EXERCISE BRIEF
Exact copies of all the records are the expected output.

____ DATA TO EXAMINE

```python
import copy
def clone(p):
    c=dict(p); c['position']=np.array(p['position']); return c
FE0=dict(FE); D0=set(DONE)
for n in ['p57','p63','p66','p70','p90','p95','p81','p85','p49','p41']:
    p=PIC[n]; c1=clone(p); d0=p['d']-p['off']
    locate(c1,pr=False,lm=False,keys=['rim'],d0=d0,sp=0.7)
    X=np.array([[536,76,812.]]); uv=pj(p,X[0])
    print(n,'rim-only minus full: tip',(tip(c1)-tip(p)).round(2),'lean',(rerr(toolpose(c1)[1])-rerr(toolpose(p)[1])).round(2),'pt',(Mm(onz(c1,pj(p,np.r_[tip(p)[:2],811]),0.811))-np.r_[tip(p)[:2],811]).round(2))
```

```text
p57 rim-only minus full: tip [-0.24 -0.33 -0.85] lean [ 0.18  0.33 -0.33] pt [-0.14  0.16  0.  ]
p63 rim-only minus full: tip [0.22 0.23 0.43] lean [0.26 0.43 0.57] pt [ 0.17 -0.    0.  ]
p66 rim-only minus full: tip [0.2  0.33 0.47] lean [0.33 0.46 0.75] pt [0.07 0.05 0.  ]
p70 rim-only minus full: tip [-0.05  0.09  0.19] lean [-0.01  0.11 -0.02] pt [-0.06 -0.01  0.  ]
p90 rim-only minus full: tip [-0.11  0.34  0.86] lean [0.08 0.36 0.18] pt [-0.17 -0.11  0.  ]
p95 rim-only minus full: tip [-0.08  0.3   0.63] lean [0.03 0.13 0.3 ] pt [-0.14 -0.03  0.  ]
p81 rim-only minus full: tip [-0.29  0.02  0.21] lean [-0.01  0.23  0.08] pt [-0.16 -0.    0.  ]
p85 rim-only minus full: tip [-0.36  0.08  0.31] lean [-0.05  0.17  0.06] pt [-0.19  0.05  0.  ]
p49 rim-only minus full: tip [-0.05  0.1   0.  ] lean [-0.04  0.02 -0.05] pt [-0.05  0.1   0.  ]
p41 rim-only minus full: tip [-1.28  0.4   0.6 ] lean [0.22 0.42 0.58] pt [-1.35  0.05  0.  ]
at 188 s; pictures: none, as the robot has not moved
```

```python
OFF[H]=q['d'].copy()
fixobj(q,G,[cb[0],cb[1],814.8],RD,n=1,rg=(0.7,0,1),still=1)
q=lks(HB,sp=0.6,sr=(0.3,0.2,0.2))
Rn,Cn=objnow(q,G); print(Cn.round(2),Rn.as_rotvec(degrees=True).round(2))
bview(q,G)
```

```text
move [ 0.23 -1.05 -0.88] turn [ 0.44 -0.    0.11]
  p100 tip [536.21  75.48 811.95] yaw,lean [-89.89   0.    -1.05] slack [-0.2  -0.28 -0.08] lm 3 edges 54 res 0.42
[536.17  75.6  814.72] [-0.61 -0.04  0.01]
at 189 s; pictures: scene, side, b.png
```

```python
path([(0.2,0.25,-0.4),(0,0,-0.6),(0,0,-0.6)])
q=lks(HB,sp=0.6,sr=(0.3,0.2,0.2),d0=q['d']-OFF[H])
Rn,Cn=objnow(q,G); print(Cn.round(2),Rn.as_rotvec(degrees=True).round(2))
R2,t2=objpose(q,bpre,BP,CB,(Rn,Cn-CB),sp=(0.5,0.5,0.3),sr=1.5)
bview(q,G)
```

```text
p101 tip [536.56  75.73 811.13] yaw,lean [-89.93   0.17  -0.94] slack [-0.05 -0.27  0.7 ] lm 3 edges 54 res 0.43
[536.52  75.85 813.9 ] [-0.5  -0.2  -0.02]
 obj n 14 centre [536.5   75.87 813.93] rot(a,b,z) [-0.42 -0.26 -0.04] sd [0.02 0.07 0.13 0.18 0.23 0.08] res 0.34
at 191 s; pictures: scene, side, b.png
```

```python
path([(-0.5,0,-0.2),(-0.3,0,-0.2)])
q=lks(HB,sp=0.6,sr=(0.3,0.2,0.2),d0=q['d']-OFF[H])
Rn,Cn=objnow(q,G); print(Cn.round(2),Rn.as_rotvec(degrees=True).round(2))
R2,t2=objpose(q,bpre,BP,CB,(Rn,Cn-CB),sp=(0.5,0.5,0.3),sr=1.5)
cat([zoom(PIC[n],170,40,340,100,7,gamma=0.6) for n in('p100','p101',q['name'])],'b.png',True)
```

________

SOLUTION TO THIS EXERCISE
```python
import copy
def clone(p):
    c=dict(p); c['position']=np.array(p['position']); return c
FE0=dict(FE); D0=set(DONE)
for n in ['p57','p63','p66','p70','p90','p95','p81','p85','p49','p41']:
    p=PIC[n]; c1=clone(p); d0=p['d']-p['off']
    locate(c1,pr=False,lm=False,keys=['rim'],d0=d0,sp=0.7)
    X=np.array([[536,76,812.]]); uv=pj(p,X[0])
    print(n,'rim-only minus full: tip',(tip(c1)-tip(p)).round(2),'lean',(rerr(toolpose(c1)[1])-rerr(toolpose(p)[1])).round(2),'pt',(Mm(onz(c1,pj(p,np.r_[tip(p)[:2],811]),0.811))-np.r_[tip(p)[:2],811]).round(2))
```

```text
p57 rim-only minus full: tip [-0.24 -0.33 -0.85] lean [ 0.18  0.33 -0.33] pt [-0.14  0.16  0.  ]
p63 rim-only minus full: tip [0.22 0.23 0.43] lean [0.26 0.43 0.57] pt [ 0.17 -0.    0.  ]
p66 rim-only minus full: tip [0.2  0.33 0.47] lean [0.33 0.46 0.75] pt [0.07 0.05 0.  ]
p70 rim-only minus full: tip [-0.05  0.09  0.19] lean [-0.01  0.11 -0.02] pt [-0.06 -0.01  0.  ]
p90 rim-only minus full: tip [-0.11  0.34  0.86] lean [0.08 0.36 0.18] pt [-0.17 -0.11  0.  ]
p95 rim-only minus full: tip [-0.08  0.3   0.63] lean [0.03 0.13 0.3 ] pt [-0.14 -0.03  0.  ]
p81 rim-only minus full: tip [-0.29  0.02  0.21] lean [-0.01  0.23  0.08] pt [-0.16 -0.    0.  ]
p85 rim-only minus full: tip [-0.36  0.08  0.31] lean [-0.05  0.17  0.06] pt [-0.19  0.05  0.  ]
p49 rim-only minus full: tip [-0.05  0.1   0.  ] lean [-0.04  0.02 -0.05] pt [-0.05  0.1   0.  ]
p41 rim-only minus full: tip [-1.28  0.4   0.6 ] lean [0.22 0.42 0.58] pt [-1.35  0.05  0.  ]
at 188 s; pictures: none, as the robot has not moved
```

```python
OFF[H]=q['d'].copy()
fixobj(q,G,[cb[0],cb[1],814.8],RD,n=1,rg=(0.7,0,1),still=1)
q=lks(HB,sp=0.6,sr=(0.3,0.2,0.2))
Rn,Cn=objnow(q,G); print(Cn.round(2),Rn.as_rotvec(degrees=True).round(2))
bview(q,G)
```

```text
move [ 0.23 -1.05 -0.88] turn [ 0.44 -0.    0.11]
  p100 tip [536.21  75.48 811.95] yaw,lean [-89.89   0.    -1.05] slack [-0.2  -0.28 -0.08] lm 3 edges 54 res 0.42
[536.17  75.6  814.72] [-0.61 -0.04  0.01]
at 189 s; pictures: scene, side, b.png
```

```python
path([(0.2,0.25,-0.4),(0,0,-0.6),(0,0,-0.6)])
q=lks(HB,sp=0.6,sr=(0.3,0.2,0.2),d0=q['d']-OFF[H])
Rn,Cn=objnow(q,G); print(Cn.round(2),Rn.as_rotvec(degrees=True).round(2))
R2,t2=objpose(q,bpre,BP,CB,(Rn,Cn-CB),sp=(0.5,0.5,0.3),sr=1.5)
bview(q,G)
```

```text
p101 tip [536.56  75.73 811.13] yaw,lean [-89.93   0.17  -0.94] slack [-0.05 -0.27  0.7 ] lm 3 edges 54 res 0.43
[536.52  75.85 813.9 ] [-0.5  -0.2  -0.02]
 obj n 14 centre [536.5   75.87 813.93] rot(a,b,z) [-0.42 -0.26 -0.04] sd [0.02 0.07 0.13 0.18 0.23 0.08] res 0.34
at 191 s; pictures: scene, side, b.png
```

```python
path([(-0.5,0,-0.2),(-0.3,0,-0.2)])
q=lks(HB,sp=0.6,sr=(0.3,0.2,0.2),d0=q['d']-OFF[H])
Rn,Cn=objnow(q,G); print(Cn.round(2),Rn.as_rotvec(degrees=True).round(2))
R2,t2=objpose(q,bpre,BP,CB,(Rn,Cn-CB),sp=(0.5,0.5,0.3),sr=1.5)
cat([zoom(PIC[n],170,40,340,100,7,gamma=0.6) for n in('p100','p101',q['name'])],'b.png',True)
```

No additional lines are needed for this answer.